I ricercatori della Eindhoven University of Technology elaborano una teoria per evitare la segregazione del composto delle celle solari in perovskite per mantenerle stabili

Le celle solari in perovskite sono economiche, facili da produrre ed efficienti quasi quanto quelle tradizionali realizzate con il silicio, e come esse sfruttano la luce del sole per generare elettricità; il problema è che nelle celle solari in perovskite la luce solare, con il passare del tempo, può danneggiare la qualità delle celle stesse, fino a limitarne gravemente l’efficienza e la stabilità.

Recentemente un gruppo di ricercatori della Eindhoven University of Technology, in Olanda, ha sviluppato una teoria che spiega perché le celle in perovskite diventano instabili con la luce del sole, pubblicando uno studio sulla rivista scientifica Nature Communications.

Nel settore delle celle solari la perovskite è una valida alternativa al silicio perché è abbondante e facile da riprodurre. Inoltre, nell’ultimo decennio, le performance delle celle solari in perovskite sono migliorate incredibilmente, con un tasso di efficienza che ha superato il 25%, molto vicino ai risultati attuali ottenuti da quelle in silicio.
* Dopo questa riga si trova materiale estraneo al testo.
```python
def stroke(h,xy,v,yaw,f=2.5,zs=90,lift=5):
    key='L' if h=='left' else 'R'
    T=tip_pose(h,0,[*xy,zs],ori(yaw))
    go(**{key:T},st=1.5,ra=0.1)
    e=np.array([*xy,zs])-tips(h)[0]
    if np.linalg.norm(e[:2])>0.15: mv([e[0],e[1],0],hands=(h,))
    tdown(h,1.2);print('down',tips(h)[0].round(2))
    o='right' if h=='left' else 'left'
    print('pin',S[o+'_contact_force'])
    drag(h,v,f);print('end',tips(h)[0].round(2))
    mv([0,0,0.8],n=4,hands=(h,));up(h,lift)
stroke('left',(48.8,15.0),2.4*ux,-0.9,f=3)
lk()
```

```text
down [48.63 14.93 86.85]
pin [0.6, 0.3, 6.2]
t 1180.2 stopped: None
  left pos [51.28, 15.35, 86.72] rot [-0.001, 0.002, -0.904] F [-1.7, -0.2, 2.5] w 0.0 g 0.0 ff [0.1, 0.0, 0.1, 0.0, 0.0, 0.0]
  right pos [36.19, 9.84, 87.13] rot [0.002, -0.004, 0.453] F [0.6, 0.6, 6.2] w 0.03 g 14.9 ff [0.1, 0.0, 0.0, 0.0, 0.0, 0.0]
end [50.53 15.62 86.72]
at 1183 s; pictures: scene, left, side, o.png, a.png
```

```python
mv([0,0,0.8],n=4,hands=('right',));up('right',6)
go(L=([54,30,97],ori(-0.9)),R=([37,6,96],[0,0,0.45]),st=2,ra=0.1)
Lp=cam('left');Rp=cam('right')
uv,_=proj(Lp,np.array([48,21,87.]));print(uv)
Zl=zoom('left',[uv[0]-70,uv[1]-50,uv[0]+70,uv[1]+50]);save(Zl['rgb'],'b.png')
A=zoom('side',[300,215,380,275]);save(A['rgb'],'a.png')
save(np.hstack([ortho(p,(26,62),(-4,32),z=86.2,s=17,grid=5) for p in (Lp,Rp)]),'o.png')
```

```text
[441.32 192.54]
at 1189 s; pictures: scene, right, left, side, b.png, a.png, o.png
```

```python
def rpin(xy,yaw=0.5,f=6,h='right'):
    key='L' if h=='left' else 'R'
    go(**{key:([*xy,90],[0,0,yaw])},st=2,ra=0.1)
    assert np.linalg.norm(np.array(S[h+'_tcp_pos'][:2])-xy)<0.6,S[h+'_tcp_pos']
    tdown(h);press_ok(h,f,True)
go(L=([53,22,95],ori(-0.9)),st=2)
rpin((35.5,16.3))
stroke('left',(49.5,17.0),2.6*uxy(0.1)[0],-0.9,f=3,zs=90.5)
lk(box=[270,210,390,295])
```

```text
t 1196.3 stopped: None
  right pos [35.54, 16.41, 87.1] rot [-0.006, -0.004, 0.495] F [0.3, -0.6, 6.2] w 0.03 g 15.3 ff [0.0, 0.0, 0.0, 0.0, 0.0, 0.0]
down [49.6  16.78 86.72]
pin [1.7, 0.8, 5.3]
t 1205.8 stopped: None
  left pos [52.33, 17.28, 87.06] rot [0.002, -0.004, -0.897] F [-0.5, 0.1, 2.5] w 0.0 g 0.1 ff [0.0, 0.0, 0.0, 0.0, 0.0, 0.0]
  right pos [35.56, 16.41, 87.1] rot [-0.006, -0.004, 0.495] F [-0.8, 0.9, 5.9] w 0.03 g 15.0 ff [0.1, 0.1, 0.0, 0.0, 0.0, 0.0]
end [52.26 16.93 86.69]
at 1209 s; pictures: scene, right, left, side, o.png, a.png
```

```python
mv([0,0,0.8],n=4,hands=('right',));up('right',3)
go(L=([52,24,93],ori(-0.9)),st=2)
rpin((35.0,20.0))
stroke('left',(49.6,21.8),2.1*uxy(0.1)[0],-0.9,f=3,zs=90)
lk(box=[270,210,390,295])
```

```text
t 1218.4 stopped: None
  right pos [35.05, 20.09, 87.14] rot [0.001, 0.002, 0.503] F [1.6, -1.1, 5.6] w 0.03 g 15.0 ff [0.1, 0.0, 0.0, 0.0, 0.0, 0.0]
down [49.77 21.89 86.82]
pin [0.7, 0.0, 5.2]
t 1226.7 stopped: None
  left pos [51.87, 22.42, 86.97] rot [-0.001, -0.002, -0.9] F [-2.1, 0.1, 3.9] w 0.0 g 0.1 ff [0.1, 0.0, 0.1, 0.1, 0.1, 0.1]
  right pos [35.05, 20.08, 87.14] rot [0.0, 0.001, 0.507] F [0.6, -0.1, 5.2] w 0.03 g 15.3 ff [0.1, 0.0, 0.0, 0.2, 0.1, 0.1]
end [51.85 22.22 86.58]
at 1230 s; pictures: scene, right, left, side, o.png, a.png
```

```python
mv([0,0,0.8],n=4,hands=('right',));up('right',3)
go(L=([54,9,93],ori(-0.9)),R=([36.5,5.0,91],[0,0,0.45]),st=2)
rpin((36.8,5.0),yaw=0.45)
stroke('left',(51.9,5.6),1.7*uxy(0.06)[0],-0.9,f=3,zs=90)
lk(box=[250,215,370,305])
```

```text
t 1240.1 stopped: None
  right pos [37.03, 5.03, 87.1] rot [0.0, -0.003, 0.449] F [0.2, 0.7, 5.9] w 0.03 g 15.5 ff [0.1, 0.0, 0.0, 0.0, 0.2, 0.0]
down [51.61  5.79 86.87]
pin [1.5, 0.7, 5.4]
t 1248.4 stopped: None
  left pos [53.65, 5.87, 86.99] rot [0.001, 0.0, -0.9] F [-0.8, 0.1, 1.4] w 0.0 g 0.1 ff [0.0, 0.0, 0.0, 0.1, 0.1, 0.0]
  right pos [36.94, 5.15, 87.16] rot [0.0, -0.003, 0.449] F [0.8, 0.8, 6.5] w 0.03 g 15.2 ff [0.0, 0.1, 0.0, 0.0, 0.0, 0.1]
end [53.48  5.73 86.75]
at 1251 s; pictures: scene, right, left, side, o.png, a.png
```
I pannelli solari in perovskite solitamente sono fatti da composti alogenuri, che combinano materiali organici come metilammonio o formamidinio con un metallo (di solito piombo o stagno) e alogenuri quali bromuro o ioduro. Questa combinazione funziona particolarmente bene perché permette di generare elettricità nel materiale con una quantità minima di fotoni, ed è particolarmente utile nelle celle solari tandem.

Ma il problema delle celle solari in perovskite è che se da un lato la luce solare gli fornisce l’energia fotonica di cui hanno bisogno, dall’altro gli causa anche instabilità, e questo nel tempo intacca le loro performance. Per comprendere questo fenomeno occorre capire cosa succede a livello atomico quando la luce entra nella cella: un certo quantitativo di luce innesca una reazione in cui sempre più ioduro si accumula nelle regioni ricche di ioduro e il bromuro viene via via espulso, segregando il composto e ostacolando l’efficienza della cella.

La teoria avanzata dai ricercatori rivela possibili soluzioni per il problema dell’instabilità delle celle solari in perovskite. La soluzione più ovvia potrebbe sembrare limitare la luce che arriva alla cella, ma questo inevitabilmente intaccherebbe l’efficienza della cella. Quindi un’opzione migliore potrebbe essere cambiare il quantitativo di bromuro nel composto, per evitare la segregazione. Ma secondo i ricercatori la teoria che hanno elaborato è altamente flessibile, e in futuro potrebbe essere applicata anche ad altri materiali semiconduttori.